Children Overdose On Marijuana in Colorado Law News Frenzy

Nearly every major news outlet in the United States and even spanning the globe recently reported on 14 children eating enough weed to get sick.

KPLU News for Seattle and the Northwest reported:

Study suggests link between edible pot and overdose among kids

The rise of medicinal marijuana has brought a growing number of food products that contain the drug and might appeal to kids. Pot brownies have been around for decades, but nowadays you can also find pot cookies, lollipops, bon-bons, lasagna, and more.

TIME reported:

More Kids Accidentally Ingesting Marijuana Following New Drug Policies

At least 18 states allow medical marijuana, and the likelihood that more kids will encounter it at home only increases with Colorado and Washington’s recent legalization of recreational marijuana.

q13FOX reported:

‘Medibles’ blamed for marijuana spike in kids

Dr. William Hurley, director of the Washington Poison Control Center and emergency room doctor at Seattle’s Harborview Medical Center, wrote the editorial for a new Colorado-based study on the topic.

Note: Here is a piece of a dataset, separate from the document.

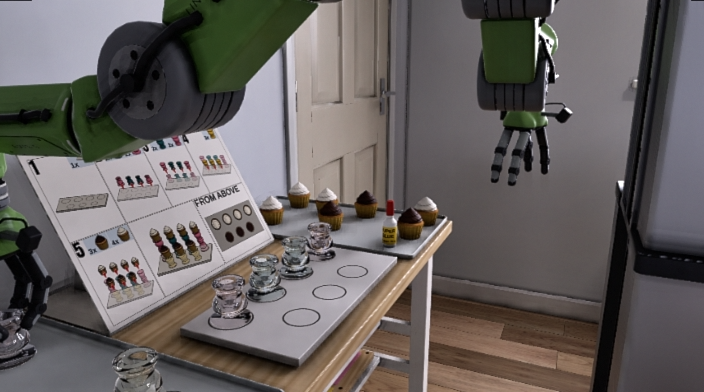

The study showed that 14 kids were treated at Colorado hospitals for symptoms related to marijuana overdose since 2009, when medical marijuana laws were relaxed.

The media is forgetting about the real issues and blasting anti-marijuana propaganda while children all around the USA are dying from Tylenol.

In 2009 TIME reported:

70,000 U.S. kids overdose each year — accidentally — on everyday household meds

Some 100,000 kids end up in U.S. emergency rooms each year because they’ve accidentally been poisoned. No, they’re not all raiding the cupboard full of cleaning supplies. Close to 70% of those visits are from are overdoses of everyday over-the-counter drugs or prescription medications, according to a recent study by researchers at the Centers for Disease Control and Prevention. The leading culprit, which sends an estimated 7,226 U.S. kids to hospital each year: acetaminophen, or Tylenol.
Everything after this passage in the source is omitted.